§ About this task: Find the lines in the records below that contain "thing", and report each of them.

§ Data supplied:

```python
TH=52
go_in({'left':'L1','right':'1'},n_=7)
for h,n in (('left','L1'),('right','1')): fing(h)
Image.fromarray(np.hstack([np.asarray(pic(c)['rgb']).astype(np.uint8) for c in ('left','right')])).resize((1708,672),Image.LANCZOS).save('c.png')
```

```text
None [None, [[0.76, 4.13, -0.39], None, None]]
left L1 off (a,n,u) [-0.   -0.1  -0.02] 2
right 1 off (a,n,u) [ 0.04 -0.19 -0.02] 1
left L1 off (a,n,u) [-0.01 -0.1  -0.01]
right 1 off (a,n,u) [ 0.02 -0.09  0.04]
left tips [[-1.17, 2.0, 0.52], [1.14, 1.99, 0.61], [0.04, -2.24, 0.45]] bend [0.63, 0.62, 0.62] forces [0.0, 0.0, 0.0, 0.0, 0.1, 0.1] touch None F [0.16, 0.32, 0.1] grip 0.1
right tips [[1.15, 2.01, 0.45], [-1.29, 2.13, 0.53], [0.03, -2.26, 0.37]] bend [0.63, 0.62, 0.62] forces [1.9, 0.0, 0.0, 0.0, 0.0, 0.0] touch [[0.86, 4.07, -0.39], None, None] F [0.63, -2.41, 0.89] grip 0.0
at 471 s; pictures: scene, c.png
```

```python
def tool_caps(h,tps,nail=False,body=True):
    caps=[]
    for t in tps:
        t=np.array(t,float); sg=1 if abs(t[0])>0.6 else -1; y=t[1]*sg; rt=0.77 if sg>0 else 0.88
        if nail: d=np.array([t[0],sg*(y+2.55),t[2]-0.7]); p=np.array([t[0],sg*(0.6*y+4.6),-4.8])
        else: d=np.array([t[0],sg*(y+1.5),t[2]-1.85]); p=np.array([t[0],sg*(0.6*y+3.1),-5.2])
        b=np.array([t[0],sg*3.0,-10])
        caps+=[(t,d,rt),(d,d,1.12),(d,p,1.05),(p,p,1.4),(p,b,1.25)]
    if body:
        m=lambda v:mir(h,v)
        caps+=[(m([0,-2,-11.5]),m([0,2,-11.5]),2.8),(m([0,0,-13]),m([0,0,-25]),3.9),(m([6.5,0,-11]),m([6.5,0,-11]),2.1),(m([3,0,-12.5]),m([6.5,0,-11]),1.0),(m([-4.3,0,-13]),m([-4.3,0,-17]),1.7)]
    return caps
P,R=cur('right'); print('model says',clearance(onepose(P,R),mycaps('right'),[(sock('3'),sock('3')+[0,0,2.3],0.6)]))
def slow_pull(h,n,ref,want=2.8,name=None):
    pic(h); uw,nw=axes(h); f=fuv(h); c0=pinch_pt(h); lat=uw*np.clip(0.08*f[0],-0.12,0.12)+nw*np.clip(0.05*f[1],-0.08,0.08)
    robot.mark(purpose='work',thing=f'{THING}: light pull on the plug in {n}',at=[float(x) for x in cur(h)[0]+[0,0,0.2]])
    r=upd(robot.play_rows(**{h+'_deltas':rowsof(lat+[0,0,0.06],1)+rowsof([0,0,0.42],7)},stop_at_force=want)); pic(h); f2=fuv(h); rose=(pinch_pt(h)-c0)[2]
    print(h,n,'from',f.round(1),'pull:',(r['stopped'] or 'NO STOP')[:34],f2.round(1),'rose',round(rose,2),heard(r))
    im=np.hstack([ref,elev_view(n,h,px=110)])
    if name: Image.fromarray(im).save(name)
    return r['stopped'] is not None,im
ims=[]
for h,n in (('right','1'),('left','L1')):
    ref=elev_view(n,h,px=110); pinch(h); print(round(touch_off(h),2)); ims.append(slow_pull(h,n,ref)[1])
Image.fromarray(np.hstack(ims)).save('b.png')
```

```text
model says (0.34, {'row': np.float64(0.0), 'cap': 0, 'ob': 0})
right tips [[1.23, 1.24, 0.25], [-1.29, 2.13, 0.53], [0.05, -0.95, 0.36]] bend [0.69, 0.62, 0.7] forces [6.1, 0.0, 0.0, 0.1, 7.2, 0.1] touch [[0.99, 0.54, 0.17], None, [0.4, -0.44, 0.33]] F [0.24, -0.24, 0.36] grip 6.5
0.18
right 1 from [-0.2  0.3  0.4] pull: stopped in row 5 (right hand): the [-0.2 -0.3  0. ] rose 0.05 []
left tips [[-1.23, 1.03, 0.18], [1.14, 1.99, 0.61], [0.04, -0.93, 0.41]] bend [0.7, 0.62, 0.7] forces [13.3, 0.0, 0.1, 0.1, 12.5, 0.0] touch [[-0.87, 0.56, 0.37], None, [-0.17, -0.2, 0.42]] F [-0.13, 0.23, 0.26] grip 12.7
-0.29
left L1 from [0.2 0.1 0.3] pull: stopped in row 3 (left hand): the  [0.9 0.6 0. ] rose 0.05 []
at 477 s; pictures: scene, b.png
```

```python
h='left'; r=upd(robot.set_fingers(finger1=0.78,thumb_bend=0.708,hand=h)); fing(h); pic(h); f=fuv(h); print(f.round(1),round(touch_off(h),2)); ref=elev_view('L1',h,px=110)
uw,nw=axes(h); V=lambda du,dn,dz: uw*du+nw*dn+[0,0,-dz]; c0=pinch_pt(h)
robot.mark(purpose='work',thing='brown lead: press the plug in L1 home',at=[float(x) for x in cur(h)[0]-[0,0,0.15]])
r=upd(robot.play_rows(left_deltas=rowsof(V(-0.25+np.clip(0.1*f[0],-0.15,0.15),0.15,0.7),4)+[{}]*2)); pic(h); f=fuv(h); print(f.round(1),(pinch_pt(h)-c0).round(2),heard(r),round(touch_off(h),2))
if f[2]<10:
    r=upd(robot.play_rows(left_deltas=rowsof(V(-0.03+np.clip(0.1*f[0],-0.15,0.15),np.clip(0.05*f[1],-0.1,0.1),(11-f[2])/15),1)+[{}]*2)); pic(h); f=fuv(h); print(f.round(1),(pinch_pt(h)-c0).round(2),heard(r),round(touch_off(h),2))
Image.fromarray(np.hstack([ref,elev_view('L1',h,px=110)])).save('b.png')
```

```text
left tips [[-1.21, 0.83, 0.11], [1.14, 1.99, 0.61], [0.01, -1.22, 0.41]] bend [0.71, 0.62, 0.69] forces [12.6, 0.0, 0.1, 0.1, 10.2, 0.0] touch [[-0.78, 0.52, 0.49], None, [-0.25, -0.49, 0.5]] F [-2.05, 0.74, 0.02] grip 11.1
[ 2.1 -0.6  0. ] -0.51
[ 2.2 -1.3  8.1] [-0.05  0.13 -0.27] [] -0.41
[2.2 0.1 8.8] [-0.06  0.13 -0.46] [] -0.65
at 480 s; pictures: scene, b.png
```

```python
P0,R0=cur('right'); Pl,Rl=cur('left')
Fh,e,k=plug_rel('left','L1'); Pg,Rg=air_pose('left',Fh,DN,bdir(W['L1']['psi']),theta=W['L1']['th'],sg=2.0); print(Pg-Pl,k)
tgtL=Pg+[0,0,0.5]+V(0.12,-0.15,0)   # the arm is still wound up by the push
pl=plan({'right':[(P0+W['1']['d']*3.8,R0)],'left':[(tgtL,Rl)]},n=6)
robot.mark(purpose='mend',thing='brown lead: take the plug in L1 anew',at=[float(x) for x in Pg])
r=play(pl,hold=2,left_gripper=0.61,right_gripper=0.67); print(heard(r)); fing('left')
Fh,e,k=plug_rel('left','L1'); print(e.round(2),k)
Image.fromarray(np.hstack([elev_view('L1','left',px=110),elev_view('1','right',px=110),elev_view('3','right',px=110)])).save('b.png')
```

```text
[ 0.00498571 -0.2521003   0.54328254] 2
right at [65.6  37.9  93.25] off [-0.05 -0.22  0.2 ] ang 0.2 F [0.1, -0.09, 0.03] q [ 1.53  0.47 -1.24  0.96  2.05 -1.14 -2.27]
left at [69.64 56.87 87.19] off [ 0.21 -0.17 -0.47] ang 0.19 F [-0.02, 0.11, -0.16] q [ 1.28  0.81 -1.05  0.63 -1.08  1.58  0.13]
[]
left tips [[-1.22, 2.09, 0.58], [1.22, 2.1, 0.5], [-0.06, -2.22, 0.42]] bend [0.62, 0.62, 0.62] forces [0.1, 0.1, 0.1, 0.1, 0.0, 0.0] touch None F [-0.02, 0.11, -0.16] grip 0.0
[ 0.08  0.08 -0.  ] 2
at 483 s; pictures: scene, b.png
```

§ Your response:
    robot.mark(purpose='work',thing=f'{THING}: light pull on the plug in {n}',at=[float(x) for x in cur(h)[0]+[0,0,0.2]])
robot.mark(purpose='work',thing='brown lead: press the plug in L1 home',at=[float(x) for x in cur(h)[0]-[0,0,0.15]])
robot.mark(purpose='mend',thing='brown lead: take the plug in L1 anew',at=[float(x) for x in Pg])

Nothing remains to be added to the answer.